Nun aber: "Live up your spirit!- zeigt eure Kunst!“ Laris Gec macht’s tänzelnd vor, schwingt mit elastischen Trippelschritten graziös die Hüften. "One two three four five and six and seven ­ Drehung und back“. Nun der Nachwuchs. Laris kritisiert, lächelt verschmitzt, motiviert auf deutsch oder englisch. Nach "Trockenübungen” dann mit Musik zum Salsa- und Latino-Sound. Zunächst wird in großen, dann in kleinen Gruppen getanzt und formiert - Improvisationen erwünscht.

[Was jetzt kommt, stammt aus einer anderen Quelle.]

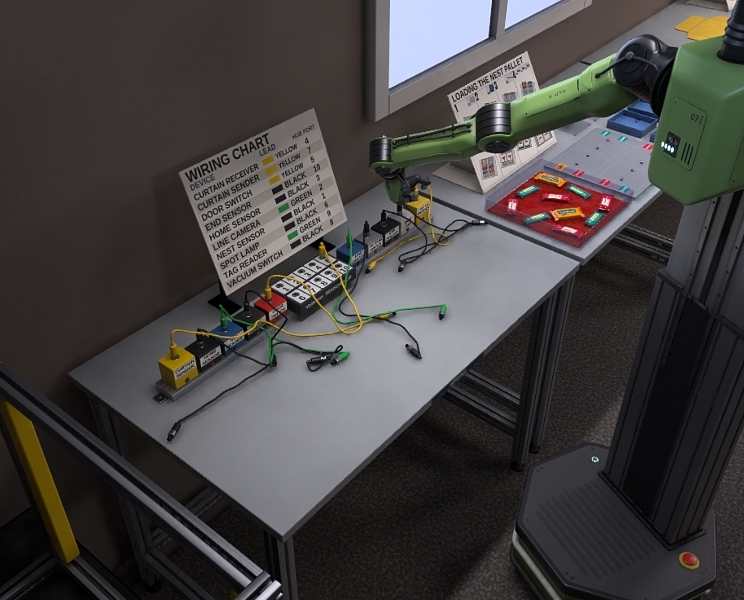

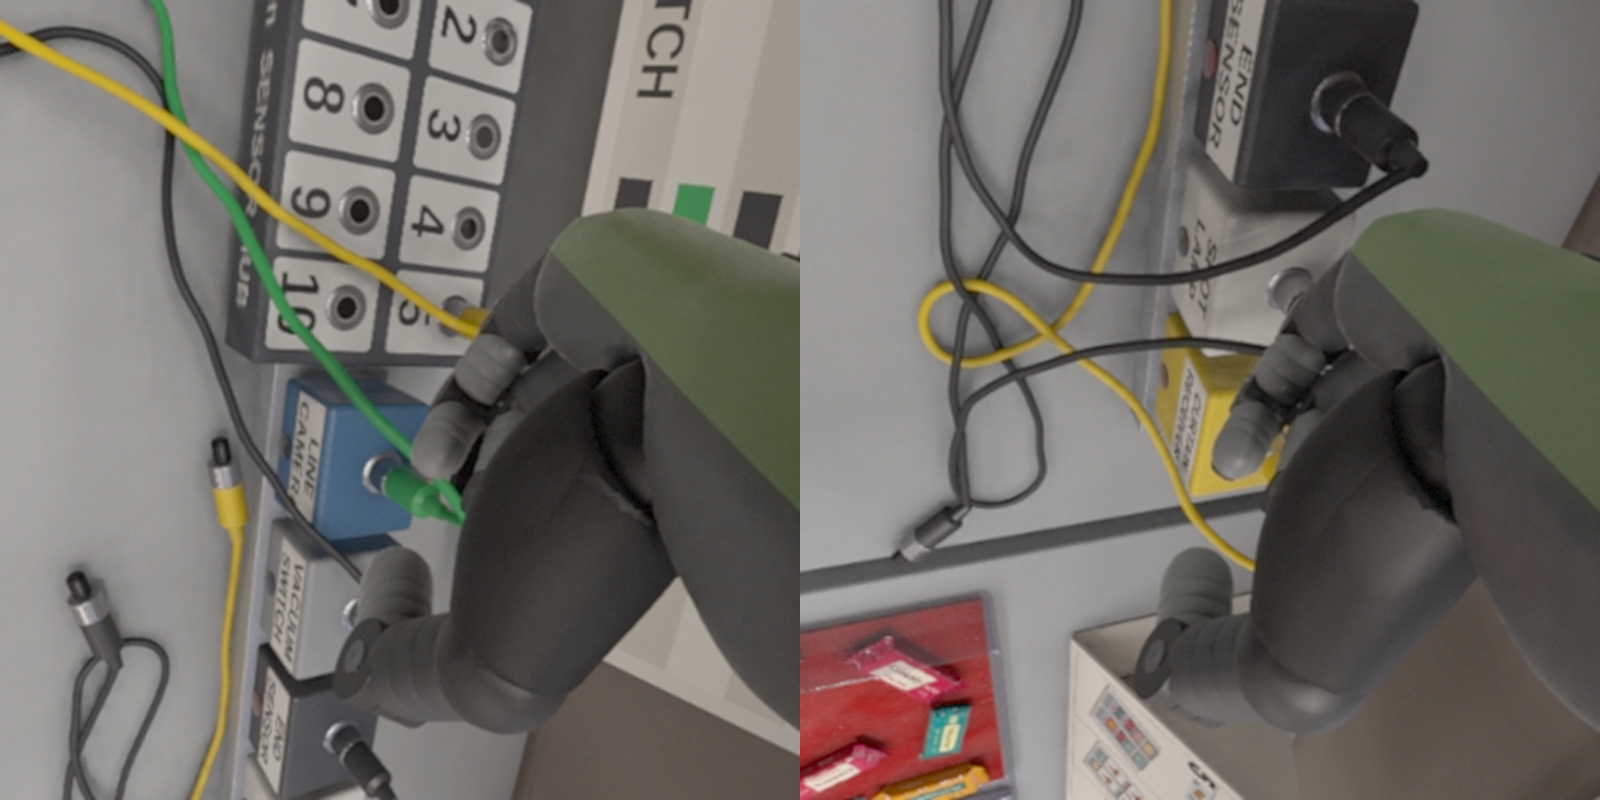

Jetzt einzeln. "Brigitte! - ah, Brischiiit, you are French?“, dann Nana, Denise, Natalie. "Denise don’t be shy, it’s nothing to loose! - nicht so schüchtern, Du hast nix zu verlieren“, macht er Mut. Bei den Männern sieht’s akrobatischer aus, sie springen, grätschen, lassen sich fallen. "Klaus control your body!“ ruft der Choreograph dem Dänen zu, dessen darstellerisches Talent so richtig erst beim späteren Vorsingen erkennbar wird. "Move, move, move!“, ruft Laris mit verdrehten Augen.

Nach etwa zwei Stunden Tanzen wie am Schnürchen sind die Karten neu gemischt. "Es reicht mir noch nicht, schön brav weiter machen!“, damit werden fünf junge Damen aussortiert. Darunter die mollige Samira, die das " nicht so schlimm“ findet, "ist halt ne schöne Tanzstunde“, sie arbeitet derzeit in einem Musical.

Nach zwei weiteren Stunden ab in den zweiten Stock zum Vorsingen mit Klavierbegleitung. Nach gemeinsamen Übungen, muss Stimmlage, Harmonie, Stil und Intonation einzeln bewiesen werden ­ mit unterschiedlichen Songs im Gepäck. Musikalischer Leiter Richard Kula hört aufmerksam zu, unterbricht, um begleitend Tonlagen zu probieren. Sein besonderes Augenmerk gilt der Fähigkeit differenzieren zu können, häufig bittet er um die Kopfstimme. Lily kommt aus Argentinien mit Berliner Freund ­ ob der sie wohl auf dem Klavier begleiten darf? "Kein Problem“, sagt Kula, und nach "I’m Lost in Yesterday“ findet er, dass "sie mit ihrer Stimme arbeiten und etwas entwickeln“ kann. Charisma und Glamour hat sie auch.

Acht Darsteller haben vor fünf strengen Augen- und Ohrenpaaren der Juroren bestanden, sind also im Netz gelandet, darunter auch die drei "Call-backs“. Allen winkt ein Vertrag, der von der Reederei ausgestellt wird. Nach diesem "Seiltanz“ wird entschieden, wer auf welche Bühne passt - das gläserne Theatrium der Diva ist die größte und anspruchsvollste. Dann der Feinschliff mit sieben Wochen Disziplin für’s Showeinspiel ­ und ab in die Welt, aber bitte mit dem "göttlichen“ Lächeln.